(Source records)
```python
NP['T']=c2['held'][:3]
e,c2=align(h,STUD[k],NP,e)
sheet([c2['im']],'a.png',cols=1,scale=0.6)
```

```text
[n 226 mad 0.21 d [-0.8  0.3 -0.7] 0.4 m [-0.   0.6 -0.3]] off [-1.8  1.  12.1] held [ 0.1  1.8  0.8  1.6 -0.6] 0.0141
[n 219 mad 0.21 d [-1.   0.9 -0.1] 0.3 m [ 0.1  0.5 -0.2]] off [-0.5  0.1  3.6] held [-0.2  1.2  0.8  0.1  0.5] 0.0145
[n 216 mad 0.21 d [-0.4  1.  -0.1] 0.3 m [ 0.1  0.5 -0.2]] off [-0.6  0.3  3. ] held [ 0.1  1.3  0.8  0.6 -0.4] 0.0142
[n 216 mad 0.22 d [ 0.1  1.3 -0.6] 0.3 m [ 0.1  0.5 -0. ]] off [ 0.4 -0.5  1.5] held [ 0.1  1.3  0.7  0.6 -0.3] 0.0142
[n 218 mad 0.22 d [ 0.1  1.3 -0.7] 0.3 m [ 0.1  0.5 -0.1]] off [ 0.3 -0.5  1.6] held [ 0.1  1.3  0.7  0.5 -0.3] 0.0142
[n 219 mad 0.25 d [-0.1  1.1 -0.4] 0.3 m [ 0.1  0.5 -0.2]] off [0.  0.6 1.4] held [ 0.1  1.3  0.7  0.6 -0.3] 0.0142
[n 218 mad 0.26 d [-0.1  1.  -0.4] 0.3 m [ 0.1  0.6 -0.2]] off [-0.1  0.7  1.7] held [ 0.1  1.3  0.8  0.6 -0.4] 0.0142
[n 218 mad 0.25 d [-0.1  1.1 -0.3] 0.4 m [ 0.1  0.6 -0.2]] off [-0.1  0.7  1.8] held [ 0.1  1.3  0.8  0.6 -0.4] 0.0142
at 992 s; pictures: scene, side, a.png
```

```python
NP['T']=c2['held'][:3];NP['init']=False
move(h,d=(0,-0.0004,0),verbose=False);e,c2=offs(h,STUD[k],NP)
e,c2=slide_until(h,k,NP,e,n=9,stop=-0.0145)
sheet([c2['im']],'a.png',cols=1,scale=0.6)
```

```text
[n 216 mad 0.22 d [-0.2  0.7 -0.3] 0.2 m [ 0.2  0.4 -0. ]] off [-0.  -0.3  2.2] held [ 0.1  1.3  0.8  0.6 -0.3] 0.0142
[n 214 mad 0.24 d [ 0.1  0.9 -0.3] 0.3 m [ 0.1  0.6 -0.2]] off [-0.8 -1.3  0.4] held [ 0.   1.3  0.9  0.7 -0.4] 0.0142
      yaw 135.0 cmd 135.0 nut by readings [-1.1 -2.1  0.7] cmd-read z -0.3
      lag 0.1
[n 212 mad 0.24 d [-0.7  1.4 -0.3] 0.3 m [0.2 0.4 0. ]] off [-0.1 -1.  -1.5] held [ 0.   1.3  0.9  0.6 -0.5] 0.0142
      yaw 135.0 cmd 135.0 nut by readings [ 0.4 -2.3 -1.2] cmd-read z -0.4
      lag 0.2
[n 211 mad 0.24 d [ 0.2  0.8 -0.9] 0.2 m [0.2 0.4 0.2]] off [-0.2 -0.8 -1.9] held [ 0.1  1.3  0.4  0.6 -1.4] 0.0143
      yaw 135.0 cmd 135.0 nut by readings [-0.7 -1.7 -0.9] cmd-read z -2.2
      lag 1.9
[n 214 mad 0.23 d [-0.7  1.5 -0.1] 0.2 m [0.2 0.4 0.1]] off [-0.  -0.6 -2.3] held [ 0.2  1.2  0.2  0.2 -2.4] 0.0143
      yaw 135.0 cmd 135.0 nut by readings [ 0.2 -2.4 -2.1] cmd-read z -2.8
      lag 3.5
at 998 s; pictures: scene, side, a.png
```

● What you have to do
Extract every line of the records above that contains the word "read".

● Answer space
      yaw 135.0 cmd 135.0 nut by readings [-1.1 -2.1  0.7] cmd-read z -0.3
      yaw 135.0 cmd 135.0 nut by readings [ 0.4 -2.3 -1.2] cmd-read z -0.4
      yaw 135.0 cmd 135.0 nut by readings [-0.7 -1.7 -0.9] cmd-read z -2.2
      yaw 135.0 cmd 135.0 nut by readings [ 0.2 -2.4 -2.1] cmd-read z -2.8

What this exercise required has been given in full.